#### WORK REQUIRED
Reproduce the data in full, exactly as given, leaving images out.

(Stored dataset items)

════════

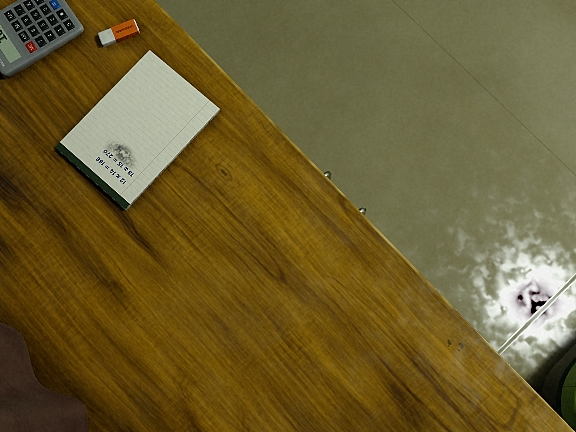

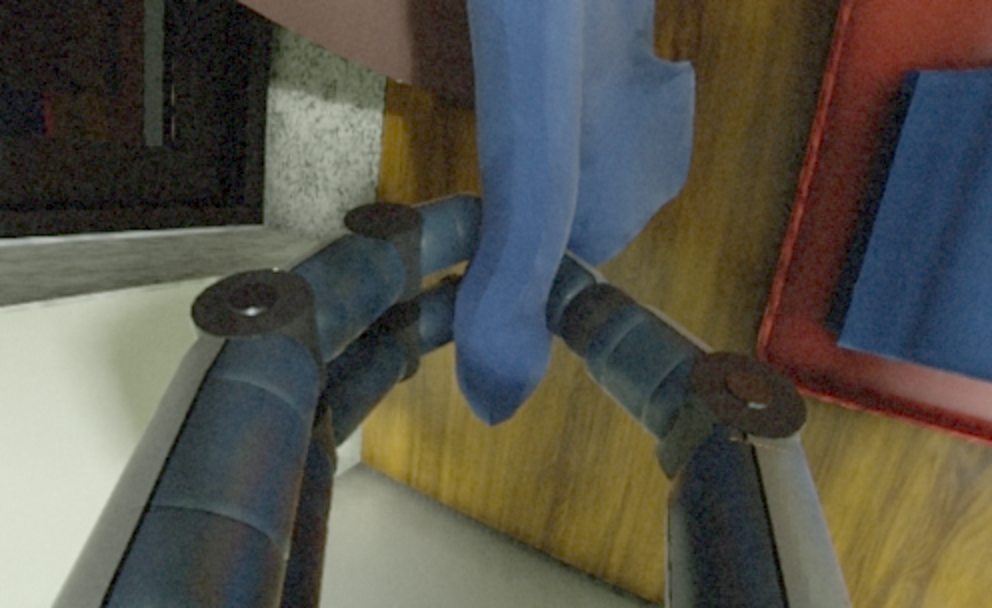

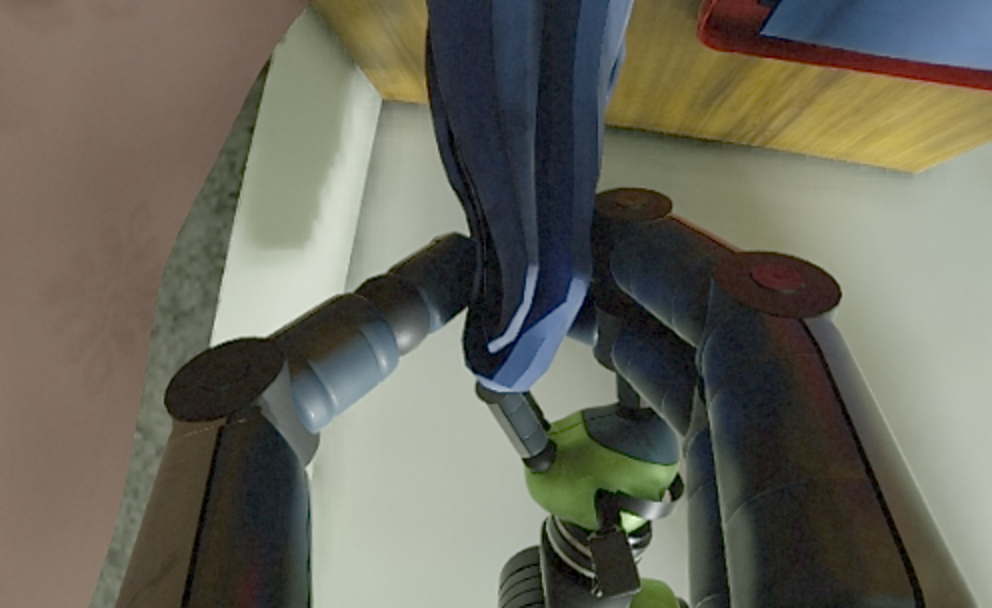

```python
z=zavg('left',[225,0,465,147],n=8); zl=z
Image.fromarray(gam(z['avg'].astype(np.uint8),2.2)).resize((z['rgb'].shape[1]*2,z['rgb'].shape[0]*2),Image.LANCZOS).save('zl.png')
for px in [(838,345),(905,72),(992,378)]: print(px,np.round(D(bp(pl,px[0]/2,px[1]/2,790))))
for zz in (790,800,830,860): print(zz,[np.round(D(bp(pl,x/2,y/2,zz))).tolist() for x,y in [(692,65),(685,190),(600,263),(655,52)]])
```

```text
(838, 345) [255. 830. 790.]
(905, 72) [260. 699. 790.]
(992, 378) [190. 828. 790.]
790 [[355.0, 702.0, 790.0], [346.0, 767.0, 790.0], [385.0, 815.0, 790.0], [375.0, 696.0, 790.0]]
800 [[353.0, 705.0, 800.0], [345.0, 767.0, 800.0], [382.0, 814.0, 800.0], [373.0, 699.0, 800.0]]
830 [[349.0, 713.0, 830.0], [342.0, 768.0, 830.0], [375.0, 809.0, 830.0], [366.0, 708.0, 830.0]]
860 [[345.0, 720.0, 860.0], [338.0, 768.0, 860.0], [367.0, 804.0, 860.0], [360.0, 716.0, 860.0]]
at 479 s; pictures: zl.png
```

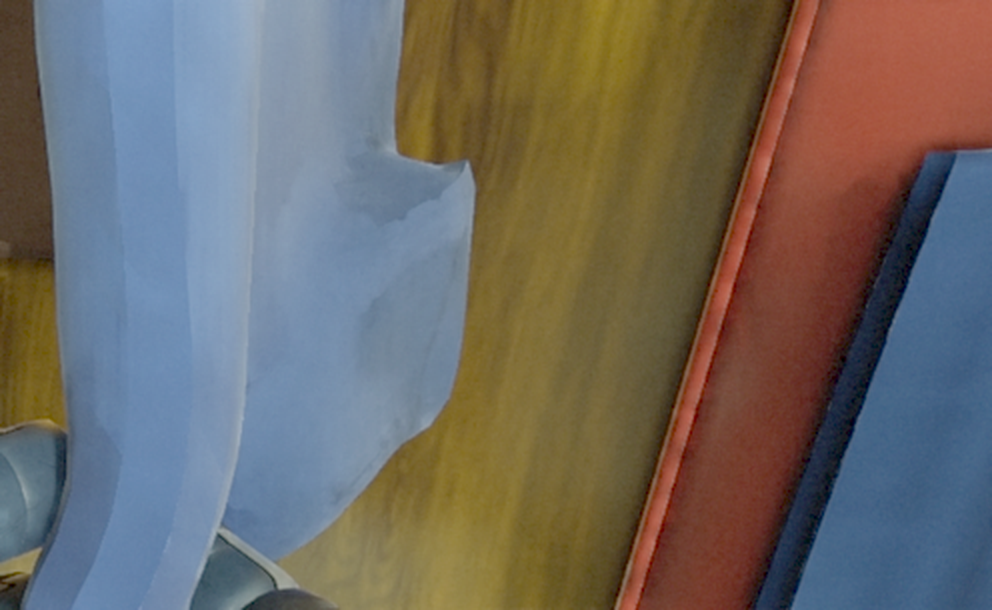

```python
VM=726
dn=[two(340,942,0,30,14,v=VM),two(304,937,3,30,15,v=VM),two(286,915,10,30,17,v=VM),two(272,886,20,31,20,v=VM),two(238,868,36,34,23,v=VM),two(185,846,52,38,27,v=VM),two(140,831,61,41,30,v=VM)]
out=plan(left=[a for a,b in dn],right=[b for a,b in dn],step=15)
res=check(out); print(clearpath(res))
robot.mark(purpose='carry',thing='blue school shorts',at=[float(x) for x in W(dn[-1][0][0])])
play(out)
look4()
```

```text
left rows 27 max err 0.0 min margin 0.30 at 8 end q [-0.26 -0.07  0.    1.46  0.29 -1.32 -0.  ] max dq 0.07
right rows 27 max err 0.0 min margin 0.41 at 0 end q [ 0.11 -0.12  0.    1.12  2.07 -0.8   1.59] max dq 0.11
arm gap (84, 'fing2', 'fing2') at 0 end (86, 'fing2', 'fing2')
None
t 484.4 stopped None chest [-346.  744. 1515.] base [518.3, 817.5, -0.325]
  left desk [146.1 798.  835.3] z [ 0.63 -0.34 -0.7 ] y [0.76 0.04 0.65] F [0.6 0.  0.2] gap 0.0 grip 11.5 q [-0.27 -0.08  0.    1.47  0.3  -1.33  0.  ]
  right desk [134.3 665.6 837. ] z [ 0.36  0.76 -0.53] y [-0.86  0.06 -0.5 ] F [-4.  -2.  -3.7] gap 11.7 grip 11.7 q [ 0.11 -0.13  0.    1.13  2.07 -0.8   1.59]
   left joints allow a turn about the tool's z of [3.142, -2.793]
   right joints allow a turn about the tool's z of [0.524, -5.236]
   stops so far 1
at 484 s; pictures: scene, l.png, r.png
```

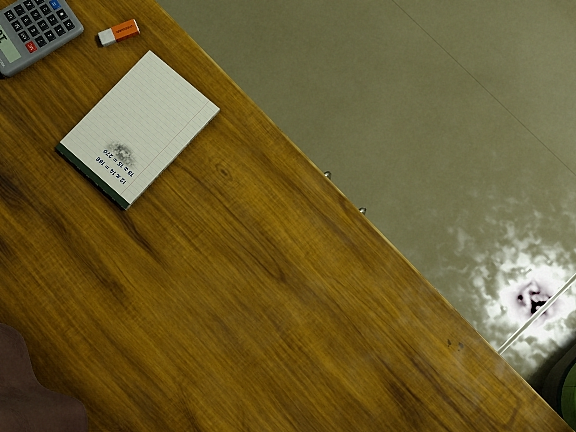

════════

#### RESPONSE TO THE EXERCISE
```python
z=zavg('left',[225,0,465,147],n=8); zl=z
Image.fromarray(gam(z['avg'].astype(np.uint8),2.2)).resize((z['rgb'].shape[1]*2,z['rgb'].shape[0]*2),Image.LANCZOS).save('zl.png')
for px in [(838,345),(905,72),(992,378)]: print(px,np.round(D(bp(pl,px[0]/2,px[1]/2,790))))
for zz in (790,800,830,860): print(zz,[np.round(D(bp(pl,x/2,y/2,zz))).tolist() for x,y in [(692,65),(685,190),(600,263),(655,52)]])
```

```text
(838, 345) [255. 830. 790.]
(905, 72) [260. 699. 790.]
(992, 378) [190. 828. 790.]
790 [[355.0, 702.0, 790.0], [346.0, 767.0, 790.0], [385.0, 815.0, 790.0], [375.0, 696.0, 790.0]]
800 [[353.0, 705.0, 800.0], [345.0, 767.0, 800.0], [382.0, 814.0, 800.0], [373.0, 699.0, 800.0]]
830 [[349.0, 713.0, 830.0], [342.0, 768.0, 830.0], [375.0, 809.0, 830.0], [366.0, 708.0, 830.0]]
860 [[345.0, 720.0, 860.0], [338.0, 768.0, 860.0], [367.0, 804.0, 860.0], [360.0, 716.0, 860.0]]
at 479 s; pictures: zl.png
```


```python
VM=726
dn=[two(340,942,0,30,14,v=VM),two(304,937,3,30,15,v=VM),two(286,915,10,30,17,v=VM),two(272,886,20,31,20,v=VM),two(238,868,36,34,23,v=VM),two(185,846,52,38,27,v=VM),two(140,831,61,41,30,v=VM)]
out=plan(left=[a for a,b in dn],right=[b for a,b in dn],step=15)
res=check(out); print(clearpath(res))
robot.mark(purpose='carry',thing='blue school shorts',at=[float(x) for x in W(dn[-1][0][0])])
play(out)
look4()
```

```text
left rows 27 max err 0.0 min margin 0.30 at 8 end q [-0.26 -0.07  0.    1.46  0.29 -1.32 -0.  ] max dq 0.07
right rows 27 max err 0.0 min margin 0.41 at 0 end q [ 0.11 -0.12  0.    1.12  2.07 -0.8   1.59] max dq 0.11
arm gap (84, 'fing2', 'fing2') at 0 end (86, 'fing2', 'fing2')
None
t 484.4 stopped None chest [-346.  744. 1515.] base [518.3, 817.5, -0.325]
  left desk [146.1 798.  835.3] z [ 0.63 -0.34 -0.7 ] y [0.76 0.04 0.65] F [0.6 0.  0.2] gap 0.0 grip 11.5 q [-0.27 -0.08  0.    1.47  0.3  -1.33  0.  ]
  right desk [134.3 665.6 837. ] z [ 0.36  0.76 -0.53] y [-0.86  0.06 -0.5 ] F [-4.  -2.  -3.7] gap 11.7 grip 11.7 q [ 0.11 -0.13  0.    1.13  2.07 -0.8   1.59]
   left joints allow a turn about the tool's z of [3.142, -2.793]
   right joints allow a turn about the tool's z of [0.524, -5.236]
   stops so far 1
at 484 s; pictures: scene, l.png, r.png
```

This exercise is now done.